The board of Sabena, Belgium's loss-making national carrier, remains undecided about the merits of a business plan, put forward by the company's CEO, Christoph Müller, to rescue the troubled airline.This content was published on June 19, 2001 - 07:55
The strategic plan, put forward by Müller, aims to bring the troubled airline into the black by 2005. Last year, it chalked up losses of more than SFr500 million ($310 million).
A four-hour meeting in Brussels with the company's two main shareholders, the Belgian government, which holds a 50.5 per cent stake, and the Swissair Group, which holds the remaining 49.5 per cent, failed to reach any definitive decision on the matter.
In a quick announcement after the meeting, Fred Chaffart, Sabena's president, said the salvage plan could only succeed if the airline received a major cash injection and reduced its operating costs.
Sabena will now hold further talks with the Swissair Group and the Belgian government in a bid to secure more funding. So far Swissair has declined to comment on the matter but acknowledged the outcome of the meeting.
As far as Sabena's links with Swissair are concerned, Patrik Schwendimann from Zurich Cantonal Bank, said it was likely that Swissair - which is itself struggling to recover from record losses - would, in the long run, decide to pull out of Sabena.
"Their goal is certainly to get rid of it - to go to zero per cent in the long run," said Schwendimann. "All Swissair investors are hoping that Swissair Group would one day be without Sabena."
Schwendimann said Swissair's first goal would be to untangle itself from an agreement struck with the Belgian government last year to increase its stake in Sabena to 85 per cent.
"If they can stay at this level [49.5 per cent], I think they would agree to inject some more money into Sabena," he said, adding that a profitable Sabena would allow Swissair Group to get a better price for its Sabena stake.
Analysts hold out little hope of Sabena being able to save itself in its current form and say its days as a big international carrier are numbered.
They recommend that Sabena surrender all ambitions to be a global flight carrier alongside British Airways, Lufthansa and Air France, and look instead at a drastic reduction in the scope of its routes flown.
One analyst told swissinfo that Sabena only had a future as a "satellite carrier within the context of a global alliance".

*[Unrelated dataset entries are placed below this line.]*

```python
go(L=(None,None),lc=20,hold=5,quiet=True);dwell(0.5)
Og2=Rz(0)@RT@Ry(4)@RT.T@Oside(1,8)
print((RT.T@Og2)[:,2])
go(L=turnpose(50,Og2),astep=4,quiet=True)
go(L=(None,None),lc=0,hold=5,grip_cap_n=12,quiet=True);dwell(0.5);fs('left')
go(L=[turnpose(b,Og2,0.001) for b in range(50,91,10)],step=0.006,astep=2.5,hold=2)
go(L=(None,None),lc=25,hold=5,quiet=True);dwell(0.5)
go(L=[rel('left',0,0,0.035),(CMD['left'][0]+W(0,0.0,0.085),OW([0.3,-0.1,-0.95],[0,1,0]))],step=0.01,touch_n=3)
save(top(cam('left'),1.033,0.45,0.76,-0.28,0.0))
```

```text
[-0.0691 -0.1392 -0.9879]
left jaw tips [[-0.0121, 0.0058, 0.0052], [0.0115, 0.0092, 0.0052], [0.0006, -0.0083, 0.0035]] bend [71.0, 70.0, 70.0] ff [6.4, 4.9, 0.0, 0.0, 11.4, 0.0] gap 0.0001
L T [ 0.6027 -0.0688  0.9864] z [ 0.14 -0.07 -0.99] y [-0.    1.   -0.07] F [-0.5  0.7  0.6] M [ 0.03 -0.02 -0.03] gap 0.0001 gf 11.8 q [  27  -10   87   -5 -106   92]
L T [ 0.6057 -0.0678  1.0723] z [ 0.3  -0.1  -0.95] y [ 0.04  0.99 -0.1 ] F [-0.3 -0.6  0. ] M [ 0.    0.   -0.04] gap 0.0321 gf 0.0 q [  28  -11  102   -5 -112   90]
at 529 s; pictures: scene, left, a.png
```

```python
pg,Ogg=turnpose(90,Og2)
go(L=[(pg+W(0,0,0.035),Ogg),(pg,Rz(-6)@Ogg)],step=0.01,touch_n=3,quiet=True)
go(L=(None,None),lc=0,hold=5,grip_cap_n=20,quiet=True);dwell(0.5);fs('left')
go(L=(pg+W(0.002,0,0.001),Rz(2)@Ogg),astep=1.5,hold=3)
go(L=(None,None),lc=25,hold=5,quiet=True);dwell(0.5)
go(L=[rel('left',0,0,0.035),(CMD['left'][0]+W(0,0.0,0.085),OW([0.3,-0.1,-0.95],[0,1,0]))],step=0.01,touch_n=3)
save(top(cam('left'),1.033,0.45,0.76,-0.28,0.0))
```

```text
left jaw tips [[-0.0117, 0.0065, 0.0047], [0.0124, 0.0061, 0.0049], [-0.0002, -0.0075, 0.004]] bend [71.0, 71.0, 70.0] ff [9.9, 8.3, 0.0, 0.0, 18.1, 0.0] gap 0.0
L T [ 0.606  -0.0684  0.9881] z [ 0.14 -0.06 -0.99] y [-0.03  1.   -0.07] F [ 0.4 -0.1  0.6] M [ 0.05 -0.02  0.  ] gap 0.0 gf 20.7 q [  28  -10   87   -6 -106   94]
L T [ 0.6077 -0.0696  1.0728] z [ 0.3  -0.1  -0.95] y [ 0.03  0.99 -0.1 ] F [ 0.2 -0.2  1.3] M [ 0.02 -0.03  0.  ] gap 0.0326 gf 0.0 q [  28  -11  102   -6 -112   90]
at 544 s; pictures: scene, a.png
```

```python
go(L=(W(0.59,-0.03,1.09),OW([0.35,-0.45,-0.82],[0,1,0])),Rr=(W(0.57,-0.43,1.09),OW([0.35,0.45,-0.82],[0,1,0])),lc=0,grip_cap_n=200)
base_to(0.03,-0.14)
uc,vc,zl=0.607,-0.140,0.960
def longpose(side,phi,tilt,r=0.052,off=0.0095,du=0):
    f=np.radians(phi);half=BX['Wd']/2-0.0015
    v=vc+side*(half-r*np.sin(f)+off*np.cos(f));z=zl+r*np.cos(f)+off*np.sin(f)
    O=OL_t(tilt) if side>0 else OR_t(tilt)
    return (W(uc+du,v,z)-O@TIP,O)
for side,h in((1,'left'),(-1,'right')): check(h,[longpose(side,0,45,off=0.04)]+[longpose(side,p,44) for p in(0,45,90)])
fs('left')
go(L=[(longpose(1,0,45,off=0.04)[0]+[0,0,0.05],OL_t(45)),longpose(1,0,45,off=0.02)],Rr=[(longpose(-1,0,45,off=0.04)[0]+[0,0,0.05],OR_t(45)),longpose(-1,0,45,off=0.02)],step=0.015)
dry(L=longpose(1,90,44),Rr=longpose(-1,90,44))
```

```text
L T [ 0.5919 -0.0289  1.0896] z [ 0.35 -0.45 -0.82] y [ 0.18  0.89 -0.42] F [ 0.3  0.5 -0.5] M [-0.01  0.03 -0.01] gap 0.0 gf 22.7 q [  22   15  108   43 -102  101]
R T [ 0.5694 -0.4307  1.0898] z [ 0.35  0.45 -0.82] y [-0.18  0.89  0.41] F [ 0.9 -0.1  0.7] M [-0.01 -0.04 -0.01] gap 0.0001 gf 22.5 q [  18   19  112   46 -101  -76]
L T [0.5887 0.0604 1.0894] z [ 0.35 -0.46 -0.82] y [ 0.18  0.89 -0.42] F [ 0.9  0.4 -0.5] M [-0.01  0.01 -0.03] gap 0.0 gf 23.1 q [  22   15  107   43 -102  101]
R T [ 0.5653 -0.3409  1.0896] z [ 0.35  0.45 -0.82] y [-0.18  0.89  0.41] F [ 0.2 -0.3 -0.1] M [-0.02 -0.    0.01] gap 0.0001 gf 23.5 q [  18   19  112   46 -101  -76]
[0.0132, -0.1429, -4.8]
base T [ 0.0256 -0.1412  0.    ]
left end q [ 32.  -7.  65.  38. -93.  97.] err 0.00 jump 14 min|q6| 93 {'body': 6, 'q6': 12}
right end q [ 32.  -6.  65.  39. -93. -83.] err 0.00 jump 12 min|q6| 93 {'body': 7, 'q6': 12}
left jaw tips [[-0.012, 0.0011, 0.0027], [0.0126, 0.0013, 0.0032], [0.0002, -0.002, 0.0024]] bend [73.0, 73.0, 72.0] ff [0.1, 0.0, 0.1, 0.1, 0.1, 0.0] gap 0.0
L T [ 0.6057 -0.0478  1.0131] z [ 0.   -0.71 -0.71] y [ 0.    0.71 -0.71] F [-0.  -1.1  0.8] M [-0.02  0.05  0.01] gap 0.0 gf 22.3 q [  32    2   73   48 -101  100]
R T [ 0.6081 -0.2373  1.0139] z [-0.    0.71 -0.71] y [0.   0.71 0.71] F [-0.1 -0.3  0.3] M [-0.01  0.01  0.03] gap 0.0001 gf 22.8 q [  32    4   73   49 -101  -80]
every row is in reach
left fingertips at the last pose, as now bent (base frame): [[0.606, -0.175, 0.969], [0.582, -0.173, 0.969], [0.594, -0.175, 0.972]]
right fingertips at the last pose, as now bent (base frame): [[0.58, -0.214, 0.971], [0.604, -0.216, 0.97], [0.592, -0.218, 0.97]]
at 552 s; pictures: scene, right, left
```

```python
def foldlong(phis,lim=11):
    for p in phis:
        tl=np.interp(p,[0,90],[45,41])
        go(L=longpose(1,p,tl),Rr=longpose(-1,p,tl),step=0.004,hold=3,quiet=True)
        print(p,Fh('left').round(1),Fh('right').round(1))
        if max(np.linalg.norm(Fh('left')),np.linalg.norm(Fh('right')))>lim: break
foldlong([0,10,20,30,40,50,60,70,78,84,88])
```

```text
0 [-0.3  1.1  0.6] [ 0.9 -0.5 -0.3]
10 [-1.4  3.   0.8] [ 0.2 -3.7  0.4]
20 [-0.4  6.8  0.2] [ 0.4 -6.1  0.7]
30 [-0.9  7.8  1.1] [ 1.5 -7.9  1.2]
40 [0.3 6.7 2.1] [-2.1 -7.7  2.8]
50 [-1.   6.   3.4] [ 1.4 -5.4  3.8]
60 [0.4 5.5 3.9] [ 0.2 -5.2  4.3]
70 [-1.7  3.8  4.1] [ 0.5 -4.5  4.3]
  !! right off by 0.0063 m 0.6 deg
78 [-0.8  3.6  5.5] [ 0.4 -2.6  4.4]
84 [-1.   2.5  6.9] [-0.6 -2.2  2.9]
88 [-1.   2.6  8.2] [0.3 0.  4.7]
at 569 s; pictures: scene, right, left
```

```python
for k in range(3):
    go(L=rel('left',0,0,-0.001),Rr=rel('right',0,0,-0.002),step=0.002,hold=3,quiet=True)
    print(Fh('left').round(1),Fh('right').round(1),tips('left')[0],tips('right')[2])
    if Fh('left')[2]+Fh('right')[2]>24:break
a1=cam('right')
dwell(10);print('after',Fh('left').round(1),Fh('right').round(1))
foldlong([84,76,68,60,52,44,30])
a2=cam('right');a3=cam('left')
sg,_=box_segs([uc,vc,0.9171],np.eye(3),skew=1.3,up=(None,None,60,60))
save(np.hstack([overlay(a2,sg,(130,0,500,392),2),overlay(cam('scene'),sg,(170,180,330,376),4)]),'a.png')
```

There are signs that Sabena's management are thinking along the same lines. An analyst at SG Securities, Ian Wild, noted that the Belgian airline had already scaled back its long-haul network.
Sabena also announced last May that it had suspended the delivery of 19 leased Airbus A320 aircraft while it reviewed its flight network under the new business plan.
Trade unions now hold the key to deciding about the future of a streamlined Sabena, which currently has about 12,000 employees. A scaled back company would mean crucial cost savings from job losses and lower wages.
"It's about accepting reality, really. Accept a smaller airline, or no airline at all," Wild said.
"It's clear there is no one that is willing to provide continued cash injections in order to allow the company to carry on losing money, which has been the case for the past ten years."